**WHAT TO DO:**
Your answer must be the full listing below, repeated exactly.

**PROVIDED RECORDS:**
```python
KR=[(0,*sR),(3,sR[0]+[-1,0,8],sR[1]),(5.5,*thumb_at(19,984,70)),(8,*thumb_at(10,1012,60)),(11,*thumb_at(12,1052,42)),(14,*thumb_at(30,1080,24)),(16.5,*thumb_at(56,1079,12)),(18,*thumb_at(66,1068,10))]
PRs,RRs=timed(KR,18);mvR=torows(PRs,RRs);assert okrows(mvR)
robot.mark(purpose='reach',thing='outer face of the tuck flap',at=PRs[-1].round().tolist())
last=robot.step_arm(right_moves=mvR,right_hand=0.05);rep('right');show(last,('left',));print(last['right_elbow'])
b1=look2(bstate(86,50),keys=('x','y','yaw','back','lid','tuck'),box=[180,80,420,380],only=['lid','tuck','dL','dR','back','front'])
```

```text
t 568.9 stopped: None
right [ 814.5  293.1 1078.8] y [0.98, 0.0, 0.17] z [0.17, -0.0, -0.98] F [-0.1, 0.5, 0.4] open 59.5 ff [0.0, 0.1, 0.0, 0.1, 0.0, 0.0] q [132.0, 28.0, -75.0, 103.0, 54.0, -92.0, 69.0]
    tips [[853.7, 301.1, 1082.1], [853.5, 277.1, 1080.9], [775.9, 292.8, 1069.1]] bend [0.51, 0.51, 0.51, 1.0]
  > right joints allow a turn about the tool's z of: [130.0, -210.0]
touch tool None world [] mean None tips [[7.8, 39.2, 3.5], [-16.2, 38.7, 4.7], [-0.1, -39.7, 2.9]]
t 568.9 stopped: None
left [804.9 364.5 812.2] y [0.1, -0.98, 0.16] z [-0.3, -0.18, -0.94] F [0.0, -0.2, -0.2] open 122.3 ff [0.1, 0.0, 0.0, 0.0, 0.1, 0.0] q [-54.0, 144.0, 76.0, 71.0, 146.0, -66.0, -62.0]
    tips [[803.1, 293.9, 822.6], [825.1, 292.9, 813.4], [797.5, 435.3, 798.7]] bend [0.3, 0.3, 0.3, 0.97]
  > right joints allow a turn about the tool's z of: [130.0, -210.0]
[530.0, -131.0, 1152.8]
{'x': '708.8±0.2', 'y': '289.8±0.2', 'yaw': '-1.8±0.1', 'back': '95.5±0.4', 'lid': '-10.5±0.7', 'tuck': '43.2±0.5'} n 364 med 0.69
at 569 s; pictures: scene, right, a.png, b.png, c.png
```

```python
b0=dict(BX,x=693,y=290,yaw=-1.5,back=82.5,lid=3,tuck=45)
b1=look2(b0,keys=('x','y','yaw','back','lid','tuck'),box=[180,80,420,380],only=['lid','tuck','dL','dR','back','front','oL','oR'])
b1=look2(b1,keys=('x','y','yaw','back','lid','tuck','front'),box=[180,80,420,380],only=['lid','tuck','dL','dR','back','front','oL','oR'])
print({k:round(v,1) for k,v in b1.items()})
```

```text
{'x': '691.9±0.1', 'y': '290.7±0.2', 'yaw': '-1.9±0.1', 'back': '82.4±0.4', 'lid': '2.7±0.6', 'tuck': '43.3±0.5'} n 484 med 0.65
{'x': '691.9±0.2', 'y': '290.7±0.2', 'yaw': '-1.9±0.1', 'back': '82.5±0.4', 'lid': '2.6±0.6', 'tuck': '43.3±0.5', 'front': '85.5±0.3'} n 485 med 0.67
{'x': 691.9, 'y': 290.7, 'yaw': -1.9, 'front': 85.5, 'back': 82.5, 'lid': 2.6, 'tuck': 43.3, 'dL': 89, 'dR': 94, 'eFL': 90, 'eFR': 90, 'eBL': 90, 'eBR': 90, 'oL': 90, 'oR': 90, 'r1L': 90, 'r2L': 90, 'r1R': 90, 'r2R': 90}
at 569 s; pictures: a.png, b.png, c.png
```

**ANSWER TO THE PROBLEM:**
```python
KR=[(0,*sR),(3,sR[0]+[-1,0,8],sR[1]),(5.5,*thumb_at(19,984,70)),(8,*thumb_at(10,1012,60)),(11,*thumb_at(12,1052,42)),(14,*thumb_at(30,1080,24)),(16.5,*thumb_at(56,1079,12)),(18,*thumb_at(66,1068,10))]
PRs,RRs=timed(KR,18);mvR=torows(PRs,RRs);assert okrows(mvR)
robot.mark(purpose='reach',thing='outer face of the tuck flap',at=PRs[-1].round().tolist())
last=robot.step_arm(right_moves=mvR,right_hand=0.05);rep('right');show(last,('left',));print(last['right_elbow'])
b1=look2(bstate(86,50),keys=('x','y','yaw','back','lid','tuck'),box=[180,80,420,380],only=['lid','tuck','dL','dR','back','front'])
```

```text
t 568.9 stopped: None
right [ 814.5  293.1 1078.8] y [0.98, 0.0, 0.17] z [0.17, -0.0, -0.98] F [-0.1, 0.5, 0.4] open 59.5 ff [0.0, 0.1, 0.0, 0.1, 0.0, 0.0] q [132.0, 28.0, -75.0, 103.0, 54.0, -92.0, 69.0]
    tips [[853.7, 301.1, 1082.1], [853.5, 277.1, 1080.9], [775.9, 292.8, 1069.1]] bend [0.51, 0.51, 0.51, 1.0]
  > right joints allow a turn about the tool's z of: [130.0, -210.0]
touch tool None world [] mean None tips [[7.8, 39.2, 3.5], [-16.2, 38.7, 4.7], [-0.1, -39.7, 2.9]]
t 568.9 stopped: None
left [804.9 364.5 812.2] y [0.1, -0.98, 0.16] z [-0.3, -0.18, -0.94] F [0.0, -0.2, -0.2] open 122.3 ff [0.1, 0.0, 0.0, 0.0, 0.1, 0.0] q [-54.0, 144.0, 76.0, 71.0, 146.0, -66.0, -62.0]
    tips [[803.1, 293.9, 822.6], [825.1, 292.9, 813.4], [797.5, 435.3, 798.7]] bend [0.3, 0.3, 0.3, 0.97]
  > right joints allow a turn about the tool's z of: [130.0, -210.0]
[530.0, -131.0, 1152.8]
{'x': '708.8±0.2', 'y': '289.8±0.2', 'yaw': '-1.8±0.1', 'back': '95.5±0.4', 'lid': '-10.5±0.7', 'tuck': '43.2±0.5'} n 364 med 0.69
at 569 s; pictures: scene, right, a.png, b.png, c.png
```

```python
b0=dict(BX,x=693,y=290,yaw=-1.5,back=82.5,lid=3,tuck=45)
b1=look2(b0,keys=('x','y','yaw','back','lid','tuck'),box=[180,80,420,380],only=['lid','tuck','dL','dR','back','front','oL','oR'])
b1=look2(b1,keys=('x','y','yaw','back','lid','tuck','front'),box=[180,80,420,380],only=['lid','tuck','dL','dR','back','front','oL','oR'])
print({k:round(v,1) for k,v in b1.items()})
```

```text
{'x': '691.9±0.1', 'y': '290.7±0.2', 'yaw': '-1.9±0.1', 'back': '82.4±0.4', 'lid': '2.7±0.6', 'tuck': '43.3±0.5'} n 484 med 0.65
{'x': '691.9±0.2', 'y': '290.7±0.2', 'yaw': '-1.9±0.1', 'back': '82.5±0.4', 'lid': '2.6±0.6', 'tuck': '43.3±0.5', 'front': '85.5±0.3'} n 485 med 0.67
{'x': 691.9, 'y': 290.7, 'yaw': -1.9, 'front': 85.5, 'back': 82.5, 'lid': 2.6, 'tuck': 43.3, 'dL': 89, 'dR': 94, 'eFL': 90, 'eFR': 90, 'eBL': 90, 'eBR': 90, 'oL': 90, 'oR': 90, 'r1L': 90, 'r2L': 90, 'r1R': 90, 'r2R': 90}
at 569 s; pictures: a.png, b.png, c.png
```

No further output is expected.